Kubeapps requires users to login with a Kubernetes API token in order to make requests to the Kubernetes API server as the user. This ensures that a certain user of Kubeapps is only permitted to view and manage applications that they have access to (for example, within a specific namespace). If a user does not have access to a particular resource, Kubeapps will display an error describing the required roles to access the resource.

If your cluster supports Token Authentication you may login with the same tokens. Alternatively, you can create Service Accounts for Kubeapps users. The examples below use a Service Account, as it is the most common scenario.

Service Accounts

To create a Service Account for a user "example" in the "default" namespace, run the following:

kubectl create -n default serviceaccount example

To get the API token for this Service Account, run the following:

kubectl get -n default secret $(kubectl get -n default serviceaccount example -o jsonpath='{.secrets[].name}') -o go-template='{{.data.token | base64decode}}' && echo

Assigning Kubeapps User Roles

Kubeapps will install a set of preset Roles and ClusterRoles in your cluster that you can bind to user or Service Accounts. Each Role and ClusterRole pertains to a certain operation within Kubeapps.
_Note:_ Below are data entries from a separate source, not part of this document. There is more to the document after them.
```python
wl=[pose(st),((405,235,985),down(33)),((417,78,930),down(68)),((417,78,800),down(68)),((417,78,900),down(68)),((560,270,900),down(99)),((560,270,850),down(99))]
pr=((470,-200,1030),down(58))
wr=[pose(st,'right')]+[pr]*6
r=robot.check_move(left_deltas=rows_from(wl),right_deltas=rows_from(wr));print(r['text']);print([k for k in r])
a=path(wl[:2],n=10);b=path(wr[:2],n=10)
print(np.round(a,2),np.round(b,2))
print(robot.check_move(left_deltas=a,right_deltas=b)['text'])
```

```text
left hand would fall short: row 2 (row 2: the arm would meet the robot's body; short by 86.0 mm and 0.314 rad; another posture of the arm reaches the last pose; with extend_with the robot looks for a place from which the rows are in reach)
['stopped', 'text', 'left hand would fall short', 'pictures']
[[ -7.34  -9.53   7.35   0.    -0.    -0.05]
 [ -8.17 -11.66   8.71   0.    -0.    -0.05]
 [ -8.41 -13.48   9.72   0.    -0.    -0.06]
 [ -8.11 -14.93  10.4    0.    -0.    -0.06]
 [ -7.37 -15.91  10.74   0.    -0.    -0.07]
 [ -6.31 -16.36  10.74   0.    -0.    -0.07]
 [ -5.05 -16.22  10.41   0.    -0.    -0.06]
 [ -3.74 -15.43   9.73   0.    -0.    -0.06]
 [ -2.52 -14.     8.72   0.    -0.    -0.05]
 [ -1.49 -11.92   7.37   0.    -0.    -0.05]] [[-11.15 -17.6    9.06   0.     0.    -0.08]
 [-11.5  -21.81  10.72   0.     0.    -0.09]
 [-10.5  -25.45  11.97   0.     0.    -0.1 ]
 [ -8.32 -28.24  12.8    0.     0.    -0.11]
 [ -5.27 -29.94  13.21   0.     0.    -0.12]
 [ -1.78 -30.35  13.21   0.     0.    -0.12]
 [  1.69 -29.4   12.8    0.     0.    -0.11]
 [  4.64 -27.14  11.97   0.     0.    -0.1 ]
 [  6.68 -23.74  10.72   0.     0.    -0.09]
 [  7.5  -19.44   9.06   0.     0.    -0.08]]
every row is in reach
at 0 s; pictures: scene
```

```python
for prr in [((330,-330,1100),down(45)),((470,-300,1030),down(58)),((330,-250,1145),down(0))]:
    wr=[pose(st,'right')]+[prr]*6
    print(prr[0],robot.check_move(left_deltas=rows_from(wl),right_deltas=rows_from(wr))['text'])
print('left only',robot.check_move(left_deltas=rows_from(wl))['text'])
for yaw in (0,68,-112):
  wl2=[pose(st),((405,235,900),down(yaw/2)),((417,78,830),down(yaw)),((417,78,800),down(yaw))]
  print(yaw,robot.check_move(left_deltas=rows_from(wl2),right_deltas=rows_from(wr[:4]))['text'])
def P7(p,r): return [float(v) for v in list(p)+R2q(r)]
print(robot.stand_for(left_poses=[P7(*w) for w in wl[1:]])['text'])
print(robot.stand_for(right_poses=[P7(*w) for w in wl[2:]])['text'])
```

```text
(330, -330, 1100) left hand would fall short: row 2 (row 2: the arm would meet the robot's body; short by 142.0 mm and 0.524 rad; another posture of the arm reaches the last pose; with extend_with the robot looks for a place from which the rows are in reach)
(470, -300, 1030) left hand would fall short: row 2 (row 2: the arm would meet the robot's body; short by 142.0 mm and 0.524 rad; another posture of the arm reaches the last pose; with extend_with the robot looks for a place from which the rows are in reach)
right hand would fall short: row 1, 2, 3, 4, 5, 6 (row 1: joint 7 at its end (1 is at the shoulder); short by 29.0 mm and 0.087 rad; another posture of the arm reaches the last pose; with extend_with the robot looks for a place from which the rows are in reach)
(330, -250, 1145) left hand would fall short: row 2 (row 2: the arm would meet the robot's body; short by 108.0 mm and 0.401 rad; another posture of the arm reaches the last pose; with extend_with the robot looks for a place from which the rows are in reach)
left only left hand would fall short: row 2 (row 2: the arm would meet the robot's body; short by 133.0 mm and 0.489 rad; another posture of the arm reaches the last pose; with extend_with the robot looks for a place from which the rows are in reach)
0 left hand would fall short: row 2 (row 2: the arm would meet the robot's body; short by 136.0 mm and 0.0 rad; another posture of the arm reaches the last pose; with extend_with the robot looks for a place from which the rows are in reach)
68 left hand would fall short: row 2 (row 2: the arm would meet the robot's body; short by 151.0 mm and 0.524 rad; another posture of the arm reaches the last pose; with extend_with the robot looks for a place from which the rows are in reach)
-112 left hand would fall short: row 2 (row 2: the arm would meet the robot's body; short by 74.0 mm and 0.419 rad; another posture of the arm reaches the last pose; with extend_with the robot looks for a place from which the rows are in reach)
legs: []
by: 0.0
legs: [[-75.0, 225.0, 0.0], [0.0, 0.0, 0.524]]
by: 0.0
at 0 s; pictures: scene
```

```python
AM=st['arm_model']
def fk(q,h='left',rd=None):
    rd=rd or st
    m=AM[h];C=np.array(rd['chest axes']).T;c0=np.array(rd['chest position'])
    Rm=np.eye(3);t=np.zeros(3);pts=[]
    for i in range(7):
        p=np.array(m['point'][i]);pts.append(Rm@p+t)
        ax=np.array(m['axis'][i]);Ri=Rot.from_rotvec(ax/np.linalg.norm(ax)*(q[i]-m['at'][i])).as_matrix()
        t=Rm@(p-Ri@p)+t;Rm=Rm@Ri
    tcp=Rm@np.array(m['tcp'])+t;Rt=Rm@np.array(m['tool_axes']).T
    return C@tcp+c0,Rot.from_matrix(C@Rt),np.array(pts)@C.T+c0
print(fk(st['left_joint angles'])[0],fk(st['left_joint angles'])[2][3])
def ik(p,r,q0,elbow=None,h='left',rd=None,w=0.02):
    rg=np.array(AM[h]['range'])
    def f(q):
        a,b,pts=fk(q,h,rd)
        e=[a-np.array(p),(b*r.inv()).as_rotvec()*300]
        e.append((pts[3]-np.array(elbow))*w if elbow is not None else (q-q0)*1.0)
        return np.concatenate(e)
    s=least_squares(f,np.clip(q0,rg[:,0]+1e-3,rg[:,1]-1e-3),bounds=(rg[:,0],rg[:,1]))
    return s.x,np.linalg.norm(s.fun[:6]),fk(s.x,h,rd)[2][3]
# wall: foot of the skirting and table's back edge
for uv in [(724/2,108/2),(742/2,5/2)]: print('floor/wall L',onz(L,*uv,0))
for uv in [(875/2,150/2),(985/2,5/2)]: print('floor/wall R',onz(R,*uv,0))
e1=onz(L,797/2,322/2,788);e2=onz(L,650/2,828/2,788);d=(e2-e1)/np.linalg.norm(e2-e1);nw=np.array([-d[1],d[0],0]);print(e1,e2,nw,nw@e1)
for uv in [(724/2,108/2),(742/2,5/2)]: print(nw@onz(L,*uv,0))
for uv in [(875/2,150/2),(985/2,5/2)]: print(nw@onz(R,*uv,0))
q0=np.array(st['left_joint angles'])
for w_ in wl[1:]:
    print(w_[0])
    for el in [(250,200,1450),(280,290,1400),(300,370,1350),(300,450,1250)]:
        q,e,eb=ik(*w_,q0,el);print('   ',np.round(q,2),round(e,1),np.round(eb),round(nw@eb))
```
This documentation describes the roles that should be applied to a user in order to perform operations within Kubeapps.

Applications

Read access to Applications within a namespace

In order to list and view Applications in a namespace, first we will create a ClusterRole with read-access to all the possible resources. In case you want to limit this access, create a custom cluster role or use one of the default ones. Then we will bind that cluster role to our service account.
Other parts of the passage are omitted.